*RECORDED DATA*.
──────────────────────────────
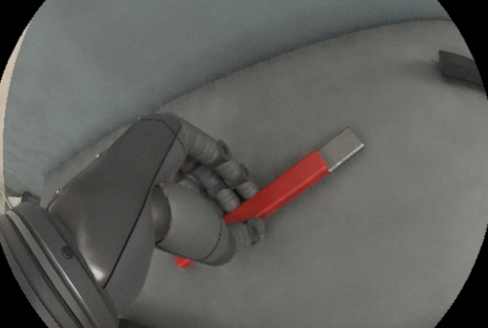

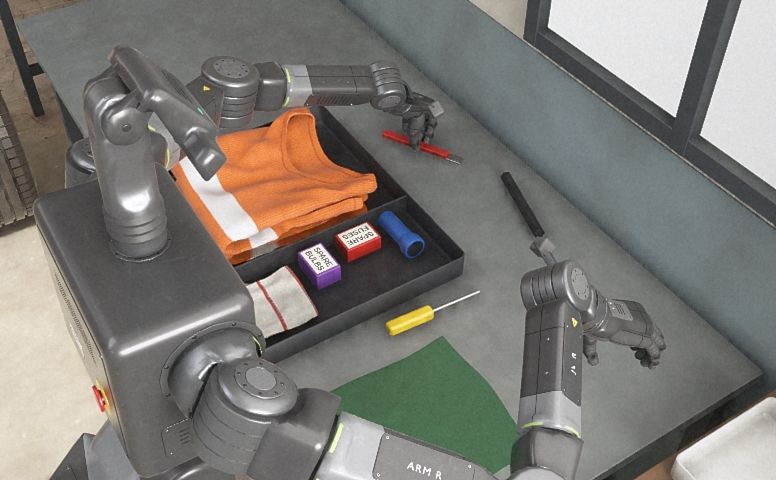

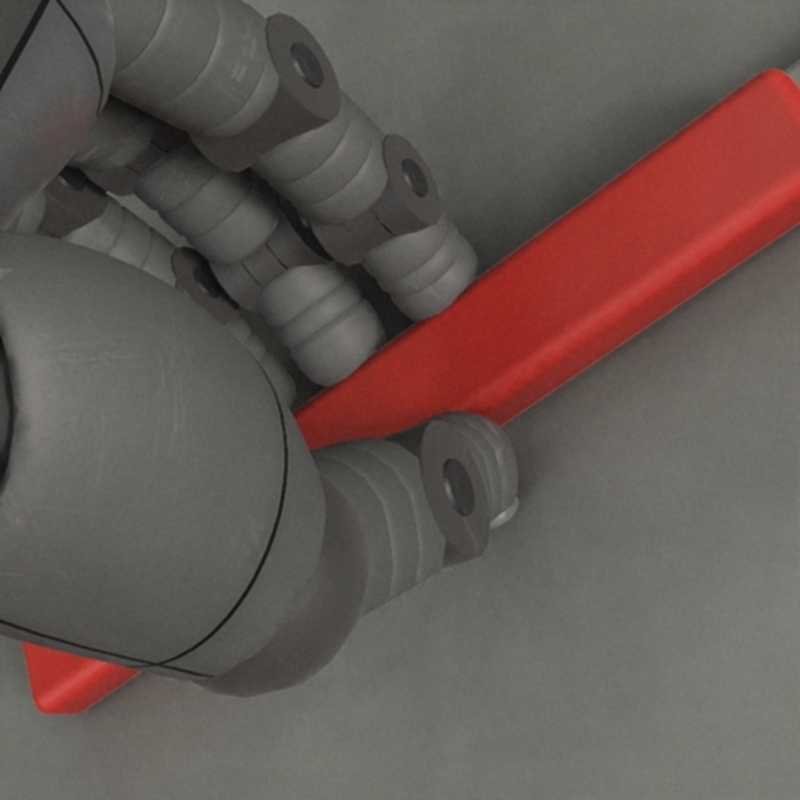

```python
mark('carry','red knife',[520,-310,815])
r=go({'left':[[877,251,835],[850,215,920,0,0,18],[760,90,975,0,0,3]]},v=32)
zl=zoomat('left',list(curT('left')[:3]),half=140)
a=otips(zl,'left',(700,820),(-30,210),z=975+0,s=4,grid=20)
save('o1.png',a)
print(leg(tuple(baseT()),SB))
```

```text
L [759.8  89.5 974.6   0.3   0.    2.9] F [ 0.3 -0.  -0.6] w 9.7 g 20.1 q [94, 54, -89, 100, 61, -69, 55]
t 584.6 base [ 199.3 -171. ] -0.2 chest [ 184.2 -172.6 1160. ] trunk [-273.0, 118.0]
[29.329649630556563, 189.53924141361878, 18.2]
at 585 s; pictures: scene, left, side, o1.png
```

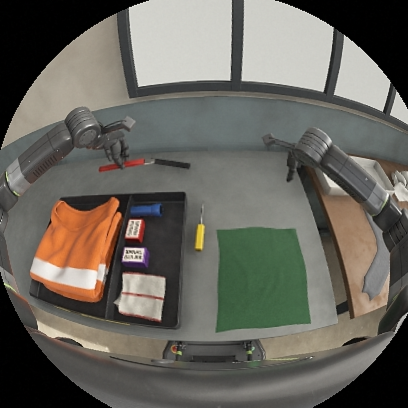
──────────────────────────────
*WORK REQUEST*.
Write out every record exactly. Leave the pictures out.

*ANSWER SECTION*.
```python
mark('carry','red knife',[520,-310,815])
r=go({'left':[[877,251,835],[850,215,920,0,0,18],[760,90,975,0,0,3]]},v=32)
zl=zoomat('left',list(curT('left')[:3]),half=140)
a=otips(zl,'left',(700,820),(-30,210),z=975+0,s=4,grid=20)
save('o1.png',a)
print(leg(tuple(baseT()),SB))
```

```text
L [759.8  89.5 974.6   0.3   0.    2.9] F [ 0.3 -0.  -0.6] w 9.7 g 20.1 q [94, 54, -89, 100, 61, -69, 55]
t 584.6 base [ 199.3 -171. ] -0.2 chest [ 184.2 -172.6 1160. ] trunk [-273.0, 118.0]
[29.329649630556563, 189.53924141361878, 18.2]
at 585 s; pictures: scene, left, side, o1.png
```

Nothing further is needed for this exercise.